Edson Barcelos, Embrapa researcher in Western Amazonia (Ricardo Oliveira/Cenarium)

Biodiversity

Examples of the use of Amazonian biodiversity are trees like the rubber tree, even though the region no longer produces rubber. As well as cocoa, the nut and the açaí. Fruits like guaraná, as well as pupunha, andiroba, copaiba, among others.

In the short and medium term and through extractivism, the local population can benefit from the bio-economy, producing raw materials essential for subsistence, such as açaí.

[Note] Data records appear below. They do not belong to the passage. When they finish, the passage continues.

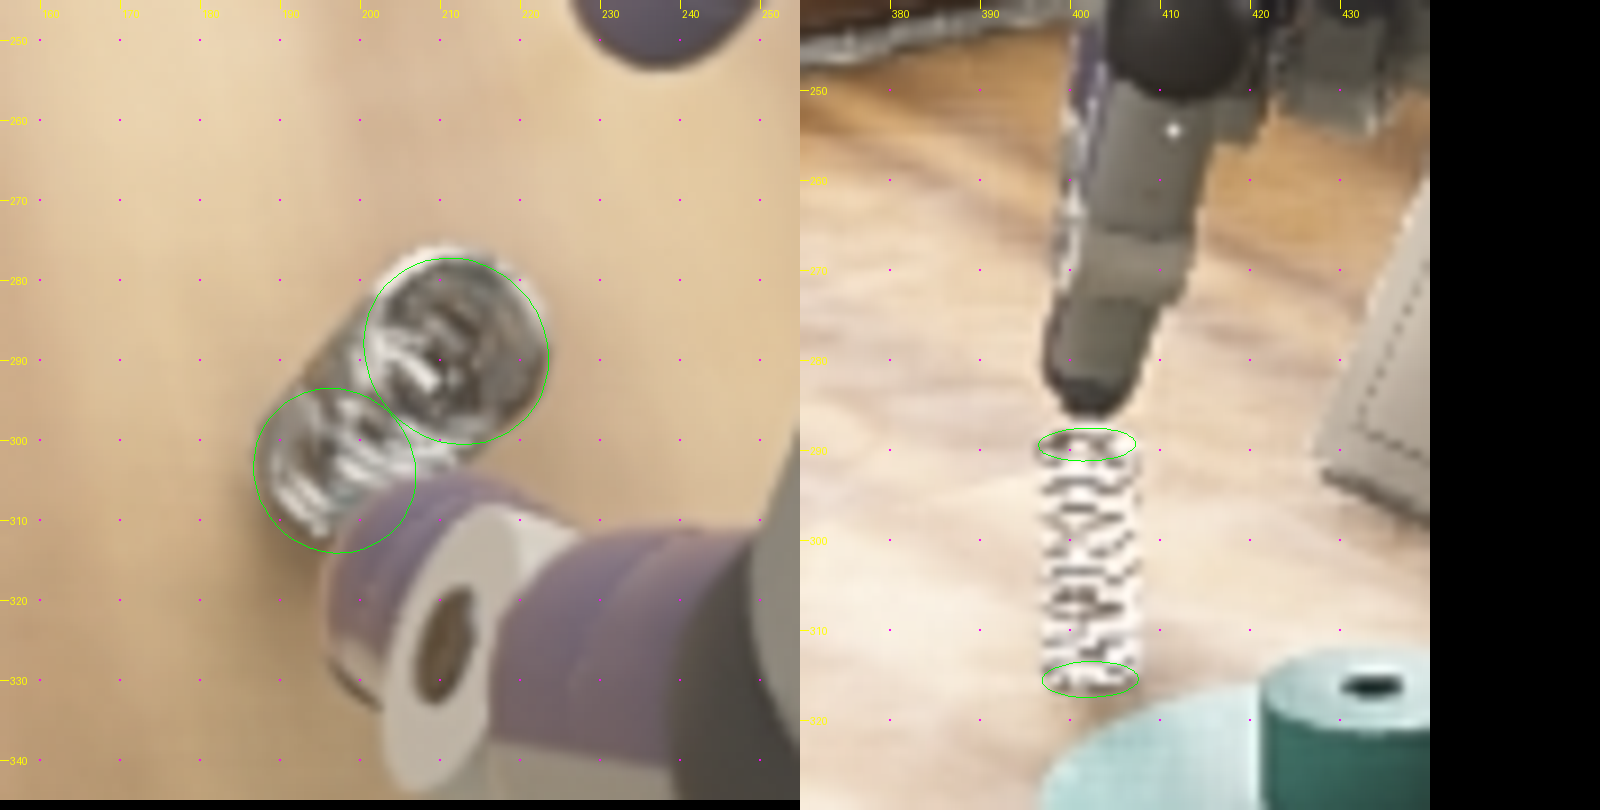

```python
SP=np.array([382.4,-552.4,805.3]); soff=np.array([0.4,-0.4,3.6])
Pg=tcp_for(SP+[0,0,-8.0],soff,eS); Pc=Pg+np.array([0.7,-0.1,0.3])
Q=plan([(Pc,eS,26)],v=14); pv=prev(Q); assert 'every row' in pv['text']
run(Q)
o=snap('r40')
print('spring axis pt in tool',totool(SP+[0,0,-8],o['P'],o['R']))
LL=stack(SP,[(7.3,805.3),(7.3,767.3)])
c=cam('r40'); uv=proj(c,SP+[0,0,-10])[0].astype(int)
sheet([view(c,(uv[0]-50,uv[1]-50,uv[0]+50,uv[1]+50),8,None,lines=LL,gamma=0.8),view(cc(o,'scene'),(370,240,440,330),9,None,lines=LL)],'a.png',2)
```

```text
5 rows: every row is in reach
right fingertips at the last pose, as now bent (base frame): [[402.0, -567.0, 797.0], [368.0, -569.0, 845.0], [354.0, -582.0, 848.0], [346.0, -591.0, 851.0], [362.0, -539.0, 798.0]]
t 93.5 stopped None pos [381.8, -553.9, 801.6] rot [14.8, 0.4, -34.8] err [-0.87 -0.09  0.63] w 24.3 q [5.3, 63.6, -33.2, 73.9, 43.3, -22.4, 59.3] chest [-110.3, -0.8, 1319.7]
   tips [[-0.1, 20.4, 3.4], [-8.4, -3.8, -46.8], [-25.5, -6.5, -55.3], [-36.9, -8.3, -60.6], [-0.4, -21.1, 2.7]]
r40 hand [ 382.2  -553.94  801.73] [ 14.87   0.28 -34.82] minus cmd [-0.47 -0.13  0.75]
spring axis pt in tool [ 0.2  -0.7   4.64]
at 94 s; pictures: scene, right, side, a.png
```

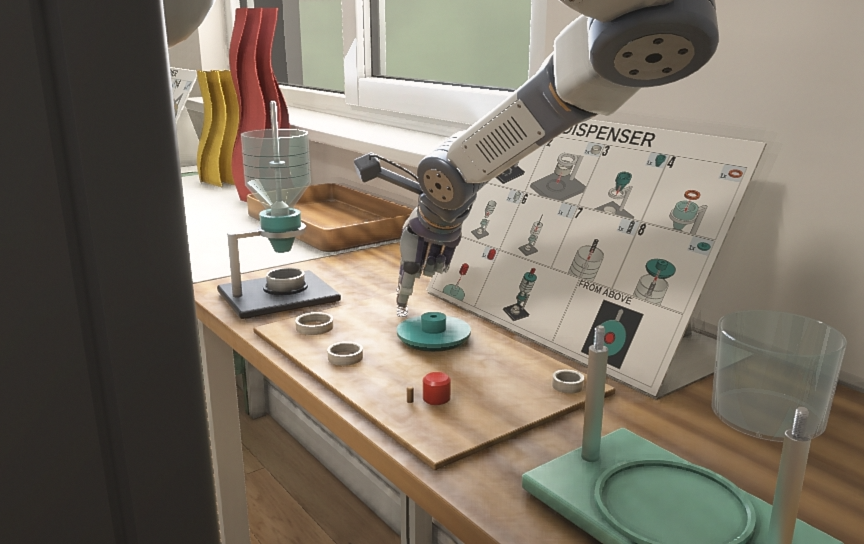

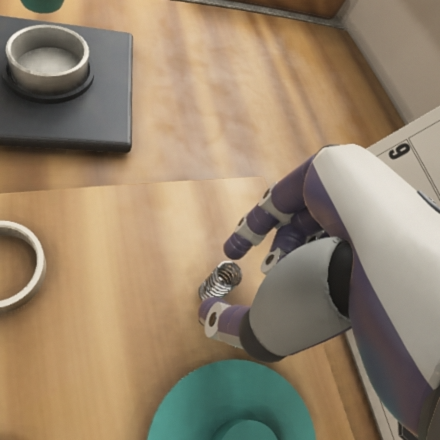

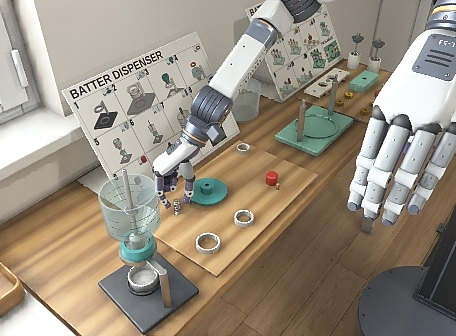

In the long term, as there is domestication of fruits, vegetables, or other materials from the biodiversity, a better quality of life is expected for the Amazonian people.

Edson Barcelos defends that it is necessary to ensure these benefits for the population, allied to the standing Amazon forest: “It’s no use the caboclo having oxygen ‘up to the tucupi’, but being hungry, with sick children, without health and education. We need this caboclo to have a dignified life, so that he doesn’t need to squander the biodiversity”, he stresses.